Os manifestantes escreverem "Fora Temer" e "Não vai ter golpe" no asfalto e criaram barricadas. As ações tiveram liderança de grupos sociais, como o Movimento dos Trabalhadores Sem Teto (MTST), que publicou imagens dos atos nas redes sociais. Em nota, a entidade afirmou que as ações são "expressão da resistência contra o golpe em curso no Brasil", que fere a "soberania do voto popular e os direitos sociais".

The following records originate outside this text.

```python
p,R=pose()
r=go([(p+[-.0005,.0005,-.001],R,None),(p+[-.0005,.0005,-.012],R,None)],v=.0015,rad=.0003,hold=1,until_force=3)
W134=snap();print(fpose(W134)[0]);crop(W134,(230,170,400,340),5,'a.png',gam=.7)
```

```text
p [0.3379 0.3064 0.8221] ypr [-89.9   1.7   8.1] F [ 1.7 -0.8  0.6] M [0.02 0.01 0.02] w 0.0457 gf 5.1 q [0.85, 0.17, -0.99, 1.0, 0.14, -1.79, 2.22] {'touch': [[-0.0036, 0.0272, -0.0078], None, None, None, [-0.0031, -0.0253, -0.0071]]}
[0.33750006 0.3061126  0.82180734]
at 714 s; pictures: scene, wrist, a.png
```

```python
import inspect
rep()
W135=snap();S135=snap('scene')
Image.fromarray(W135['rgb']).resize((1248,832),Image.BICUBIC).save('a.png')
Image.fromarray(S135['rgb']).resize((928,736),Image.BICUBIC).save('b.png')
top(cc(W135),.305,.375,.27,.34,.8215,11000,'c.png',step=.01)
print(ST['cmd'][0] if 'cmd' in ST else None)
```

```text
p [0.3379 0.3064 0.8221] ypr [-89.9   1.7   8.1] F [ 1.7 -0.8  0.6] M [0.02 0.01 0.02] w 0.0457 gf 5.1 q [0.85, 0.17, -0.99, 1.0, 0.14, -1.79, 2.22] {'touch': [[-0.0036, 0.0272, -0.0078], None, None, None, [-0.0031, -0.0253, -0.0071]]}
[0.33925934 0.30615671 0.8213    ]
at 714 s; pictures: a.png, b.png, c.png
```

Os protestos da manhã desta terça ocorreram na sequência do que foi realizado na noite de segunda-feira, na Avenida Paulista, logo após o pronunciamento de Dilma no Senado, no qual a presidente afastada defendeu sua inocência e afirmou ser vítima de um golpe para apeá-la do poder. Estes atos foram organizados pelas frentes Povo Sem Medo e Brasil Popular, que congregam dezenas de entidades ligadas aos movimentos sociais, principal base pró-Dilma nas ruas.

Reação

De acordo com Raimundo Bonfim, coordenador da Central de Movimentos Populares, os atos foram organizados de última hora. "É uma reação à repressão promovida pela Polícia Militar", disse. Segundo Bonfim, caso Dilma seja afastada definitivamente, novos atos vão ser organizados. O primeiro deles deverá ocorrer no dia 7 de setembro na Avenida Paulista. "Se Dilma for afastada é natural que ela descanse uns dias, mas nós não sairemos das ruas contra esse projeto que significa diminuição de direitos."